La version que donne Comet Gain de She never understood est tout à fait digne des versions originales. La guitare douze cordes utilisée par BBP! laisse ici la place à une guitare électrique plus furieuse, qui donne ce titre un son plus proche de celui d'Oblivion, le 3e album de BBP!, que du second. Ils doivent être bien fans de Creation puisque, début 2009, ils reprenaient sur scène Ballad of the band de Felt (vidéo à voir sur YouTube).
Dans son ensemble, du titre à la pochette en passant par certaines paroles, Réalistes se place sous le signe du cinéma, comme le confirme une interview entièrement placée sur ce thème disponible sur le site de Kill Rock Stars.
A part une mention en passant au Legal man de Belle and Sebastian, la chronique de Pitchfork de cet album ne fait référence qu'à de la pop lo fi, certes, mais uniquement en mentionnant Sonic Youth. La seule explication possible doit être que le rédacteur de cette chronique est américain, car pour le coup les points de référence de Comet Gain sont évidents et absolument pas cachés par le groupe : il s'agit de tout ce qui touche à la noisy pop des années 80, et de tout ce qui influençait déjà à l'époque les groupes concernés, des sixties au punk. Même en se cantonnant aux groupes écossais, on ne manque pas de points de comparaison, des Pastels à Urusei Yatsura, en passant par les Shop Assistants et tout un pan du catalogue Creation bien sûr.
Même si, du coup, ce disque est plus rétro que novateur, il est dans l'ensemble très réussi, à part un petit coup de mou vers le milieu de l'album (Carry on living et Moments in the snow).
Les deux titres d'entrée, The kids at the club (j'aime particulièrement la reprise instrumentale très électrique à la fin) et Why I try to look so bad (à télécharger chez Kill Rock Stars), sont imparables.
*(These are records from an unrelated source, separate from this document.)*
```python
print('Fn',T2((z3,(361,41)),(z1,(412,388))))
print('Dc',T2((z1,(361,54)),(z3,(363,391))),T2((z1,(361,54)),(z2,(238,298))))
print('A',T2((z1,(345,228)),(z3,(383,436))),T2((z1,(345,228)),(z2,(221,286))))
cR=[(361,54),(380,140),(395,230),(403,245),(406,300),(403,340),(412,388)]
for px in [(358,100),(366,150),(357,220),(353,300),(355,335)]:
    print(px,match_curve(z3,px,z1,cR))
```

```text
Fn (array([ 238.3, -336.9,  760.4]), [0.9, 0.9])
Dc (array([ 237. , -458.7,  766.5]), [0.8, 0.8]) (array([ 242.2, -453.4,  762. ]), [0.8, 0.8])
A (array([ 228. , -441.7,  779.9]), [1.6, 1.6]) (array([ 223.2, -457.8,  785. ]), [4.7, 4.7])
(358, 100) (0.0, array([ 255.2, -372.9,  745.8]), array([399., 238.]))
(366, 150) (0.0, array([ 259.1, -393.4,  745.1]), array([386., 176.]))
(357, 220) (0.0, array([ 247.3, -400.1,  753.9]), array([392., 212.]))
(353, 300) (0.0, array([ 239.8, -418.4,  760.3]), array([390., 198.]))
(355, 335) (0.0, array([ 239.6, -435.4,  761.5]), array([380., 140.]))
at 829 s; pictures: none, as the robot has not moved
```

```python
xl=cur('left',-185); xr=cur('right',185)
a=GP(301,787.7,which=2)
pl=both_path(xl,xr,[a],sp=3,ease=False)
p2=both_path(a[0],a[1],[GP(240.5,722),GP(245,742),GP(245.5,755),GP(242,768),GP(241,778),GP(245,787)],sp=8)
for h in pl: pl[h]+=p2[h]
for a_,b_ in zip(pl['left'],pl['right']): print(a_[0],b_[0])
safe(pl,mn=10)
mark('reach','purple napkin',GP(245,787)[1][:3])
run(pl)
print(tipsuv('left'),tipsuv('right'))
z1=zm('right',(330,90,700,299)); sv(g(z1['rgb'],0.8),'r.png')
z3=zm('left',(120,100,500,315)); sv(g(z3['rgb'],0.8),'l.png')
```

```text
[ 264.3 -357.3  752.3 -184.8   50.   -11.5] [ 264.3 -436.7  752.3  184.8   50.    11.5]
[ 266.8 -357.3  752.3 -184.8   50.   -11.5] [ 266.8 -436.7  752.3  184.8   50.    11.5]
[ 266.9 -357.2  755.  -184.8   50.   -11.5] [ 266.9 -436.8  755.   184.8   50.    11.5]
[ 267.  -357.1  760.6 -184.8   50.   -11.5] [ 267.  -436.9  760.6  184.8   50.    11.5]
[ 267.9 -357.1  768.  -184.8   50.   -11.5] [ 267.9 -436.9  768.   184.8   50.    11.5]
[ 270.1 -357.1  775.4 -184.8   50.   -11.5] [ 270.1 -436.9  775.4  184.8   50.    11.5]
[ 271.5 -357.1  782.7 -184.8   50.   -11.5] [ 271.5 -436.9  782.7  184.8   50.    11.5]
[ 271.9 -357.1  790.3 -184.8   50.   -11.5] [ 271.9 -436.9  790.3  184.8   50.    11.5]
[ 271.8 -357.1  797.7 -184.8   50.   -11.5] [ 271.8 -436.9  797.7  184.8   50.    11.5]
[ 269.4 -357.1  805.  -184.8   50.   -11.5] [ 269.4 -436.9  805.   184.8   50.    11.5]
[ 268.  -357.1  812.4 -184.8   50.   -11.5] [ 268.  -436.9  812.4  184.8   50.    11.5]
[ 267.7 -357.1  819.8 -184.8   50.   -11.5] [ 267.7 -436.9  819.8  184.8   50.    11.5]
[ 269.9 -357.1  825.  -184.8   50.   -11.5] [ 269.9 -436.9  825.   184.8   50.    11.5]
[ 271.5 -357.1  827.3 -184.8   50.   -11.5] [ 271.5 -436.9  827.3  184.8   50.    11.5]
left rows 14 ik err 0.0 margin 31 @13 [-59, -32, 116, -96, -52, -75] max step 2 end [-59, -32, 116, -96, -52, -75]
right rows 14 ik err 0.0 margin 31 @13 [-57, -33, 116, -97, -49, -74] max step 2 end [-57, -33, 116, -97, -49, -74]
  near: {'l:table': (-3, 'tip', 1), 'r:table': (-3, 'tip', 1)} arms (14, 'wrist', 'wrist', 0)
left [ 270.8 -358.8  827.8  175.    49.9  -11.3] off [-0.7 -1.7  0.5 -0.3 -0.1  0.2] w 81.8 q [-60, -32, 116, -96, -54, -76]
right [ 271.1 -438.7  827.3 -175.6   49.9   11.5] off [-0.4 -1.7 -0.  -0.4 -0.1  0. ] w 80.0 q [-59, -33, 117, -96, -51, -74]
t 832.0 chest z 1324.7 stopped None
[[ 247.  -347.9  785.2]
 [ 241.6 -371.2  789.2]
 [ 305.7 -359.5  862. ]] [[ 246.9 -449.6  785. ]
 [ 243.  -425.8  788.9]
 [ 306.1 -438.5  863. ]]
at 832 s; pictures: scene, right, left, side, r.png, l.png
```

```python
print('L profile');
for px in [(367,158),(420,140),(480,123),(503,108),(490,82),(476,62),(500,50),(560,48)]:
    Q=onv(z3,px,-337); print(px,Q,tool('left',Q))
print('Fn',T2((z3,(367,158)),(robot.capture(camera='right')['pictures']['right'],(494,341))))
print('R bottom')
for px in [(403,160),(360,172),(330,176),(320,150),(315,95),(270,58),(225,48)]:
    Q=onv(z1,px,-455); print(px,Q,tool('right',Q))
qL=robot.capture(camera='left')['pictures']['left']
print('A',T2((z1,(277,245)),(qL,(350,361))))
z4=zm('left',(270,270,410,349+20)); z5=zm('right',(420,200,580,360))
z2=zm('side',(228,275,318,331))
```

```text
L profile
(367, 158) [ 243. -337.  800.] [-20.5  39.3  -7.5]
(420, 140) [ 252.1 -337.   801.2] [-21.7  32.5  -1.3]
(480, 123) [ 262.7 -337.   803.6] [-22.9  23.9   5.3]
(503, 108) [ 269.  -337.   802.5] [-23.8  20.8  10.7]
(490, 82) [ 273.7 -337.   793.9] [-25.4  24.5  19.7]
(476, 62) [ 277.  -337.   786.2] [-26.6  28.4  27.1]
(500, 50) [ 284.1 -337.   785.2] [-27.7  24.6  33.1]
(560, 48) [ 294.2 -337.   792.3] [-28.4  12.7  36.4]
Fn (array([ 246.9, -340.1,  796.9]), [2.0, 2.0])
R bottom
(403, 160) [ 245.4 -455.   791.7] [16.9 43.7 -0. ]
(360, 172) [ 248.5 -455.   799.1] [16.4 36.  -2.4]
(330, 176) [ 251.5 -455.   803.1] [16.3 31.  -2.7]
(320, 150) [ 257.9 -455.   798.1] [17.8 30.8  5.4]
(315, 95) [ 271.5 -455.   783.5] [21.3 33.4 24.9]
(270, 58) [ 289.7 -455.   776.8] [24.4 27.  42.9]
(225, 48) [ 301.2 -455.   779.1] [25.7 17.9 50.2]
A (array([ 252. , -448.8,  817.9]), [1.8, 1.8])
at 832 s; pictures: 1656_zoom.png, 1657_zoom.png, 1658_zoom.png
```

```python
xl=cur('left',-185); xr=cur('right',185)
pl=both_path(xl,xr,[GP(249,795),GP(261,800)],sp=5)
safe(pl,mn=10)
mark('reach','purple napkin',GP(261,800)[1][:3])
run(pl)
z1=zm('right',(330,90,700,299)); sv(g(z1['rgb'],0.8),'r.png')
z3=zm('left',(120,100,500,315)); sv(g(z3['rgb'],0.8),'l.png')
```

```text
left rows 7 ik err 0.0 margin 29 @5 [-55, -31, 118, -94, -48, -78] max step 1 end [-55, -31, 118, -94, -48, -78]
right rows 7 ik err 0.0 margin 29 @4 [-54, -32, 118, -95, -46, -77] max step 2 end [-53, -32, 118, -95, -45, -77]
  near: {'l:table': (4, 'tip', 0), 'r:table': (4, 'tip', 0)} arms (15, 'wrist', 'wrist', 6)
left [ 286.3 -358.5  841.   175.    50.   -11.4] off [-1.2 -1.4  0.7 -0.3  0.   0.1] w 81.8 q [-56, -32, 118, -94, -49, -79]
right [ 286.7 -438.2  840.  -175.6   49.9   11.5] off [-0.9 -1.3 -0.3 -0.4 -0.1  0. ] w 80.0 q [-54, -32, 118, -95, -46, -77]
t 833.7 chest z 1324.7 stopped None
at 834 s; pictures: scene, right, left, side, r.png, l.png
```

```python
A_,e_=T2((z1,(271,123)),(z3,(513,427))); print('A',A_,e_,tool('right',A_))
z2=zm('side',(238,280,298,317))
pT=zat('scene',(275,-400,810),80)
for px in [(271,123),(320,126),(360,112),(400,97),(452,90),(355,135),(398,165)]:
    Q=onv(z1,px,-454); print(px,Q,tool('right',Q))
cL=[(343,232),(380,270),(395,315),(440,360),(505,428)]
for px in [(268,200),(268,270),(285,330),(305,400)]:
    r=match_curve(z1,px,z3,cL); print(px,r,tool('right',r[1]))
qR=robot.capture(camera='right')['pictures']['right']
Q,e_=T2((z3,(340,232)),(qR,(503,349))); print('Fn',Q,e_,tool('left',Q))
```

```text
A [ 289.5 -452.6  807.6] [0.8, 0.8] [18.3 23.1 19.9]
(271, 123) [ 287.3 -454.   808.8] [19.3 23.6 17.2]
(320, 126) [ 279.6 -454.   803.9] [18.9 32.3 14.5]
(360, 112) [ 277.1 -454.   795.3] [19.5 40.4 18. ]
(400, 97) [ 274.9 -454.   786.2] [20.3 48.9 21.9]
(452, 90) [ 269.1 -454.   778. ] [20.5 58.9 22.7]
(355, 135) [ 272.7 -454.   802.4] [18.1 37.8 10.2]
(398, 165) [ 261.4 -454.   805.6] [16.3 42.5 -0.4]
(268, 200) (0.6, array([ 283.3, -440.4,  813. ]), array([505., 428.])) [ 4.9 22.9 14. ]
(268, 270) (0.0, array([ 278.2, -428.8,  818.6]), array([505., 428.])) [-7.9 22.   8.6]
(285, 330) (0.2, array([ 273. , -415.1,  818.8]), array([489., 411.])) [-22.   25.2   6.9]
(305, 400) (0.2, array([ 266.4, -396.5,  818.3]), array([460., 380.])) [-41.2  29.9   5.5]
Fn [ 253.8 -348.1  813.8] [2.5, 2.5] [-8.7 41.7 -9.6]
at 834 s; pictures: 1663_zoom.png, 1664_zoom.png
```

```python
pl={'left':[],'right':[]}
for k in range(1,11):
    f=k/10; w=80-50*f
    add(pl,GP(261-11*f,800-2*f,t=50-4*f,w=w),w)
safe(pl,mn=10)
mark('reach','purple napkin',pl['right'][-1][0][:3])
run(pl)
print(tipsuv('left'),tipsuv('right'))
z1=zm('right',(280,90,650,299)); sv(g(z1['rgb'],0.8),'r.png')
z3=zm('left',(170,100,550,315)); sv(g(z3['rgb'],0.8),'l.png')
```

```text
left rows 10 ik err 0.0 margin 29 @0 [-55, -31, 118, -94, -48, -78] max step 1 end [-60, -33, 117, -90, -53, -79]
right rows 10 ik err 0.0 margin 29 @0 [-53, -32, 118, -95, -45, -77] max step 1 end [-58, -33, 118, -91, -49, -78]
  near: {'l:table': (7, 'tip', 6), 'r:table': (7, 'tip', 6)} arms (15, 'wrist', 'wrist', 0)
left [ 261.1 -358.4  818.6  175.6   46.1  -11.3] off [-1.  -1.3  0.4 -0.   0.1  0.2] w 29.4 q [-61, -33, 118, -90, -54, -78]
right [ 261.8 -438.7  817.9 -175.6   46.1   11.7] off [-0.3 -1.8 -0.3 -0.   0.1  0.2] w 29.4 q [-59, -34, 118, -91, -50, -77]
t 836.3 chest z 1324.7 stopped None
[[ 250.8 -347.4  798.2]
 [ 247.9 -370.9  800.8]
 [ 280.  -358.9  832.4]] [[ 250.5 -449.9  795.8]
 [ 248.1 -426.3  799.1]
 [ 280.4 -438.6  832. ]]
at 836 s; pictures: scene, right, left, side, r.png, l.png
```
Le chant sur I close my eyes to think of God me fait penser à celui d'Andrew Innes avec The Revolving Paint Dream, les cuivres sur Labour ne peuvent que rappeler The June Brides, et j'aime beaucoup le chant à deux voix sur Movies.
Au bout du compte, même s'il s'agit d'un genre musical que je ne suis plus de près car j'en ai pas mal fait le tour, voilà un album que j'ai beaucoup apprécié et qui m'a bien éclaté. Je ne regrette pas mon achat, et pas seulement à cause du clin d'oeil. Désormais, je guetterai Comet Gain s'ils passent pas trop loin en concert, ce qui doit bien arriver puisqu'il semble qu'au moins l'un des membres du groupe habite Bordeaux.
Au passage, j'ai appris qu'un autre groupe avait enregistré une reprise de She never understood. Ils ont pris le nom de la ville écossaise d'Aberdeen (d'où sont originaires les Jasmine Minks), mais sont américains ! On peut écouter un extrait en ligne de leur version et ce qui est amusant c'est que, ralentie et chantée par une fille, leur version sonne tout à fait comme les chansons de BBP! chantées par Christine Wanless.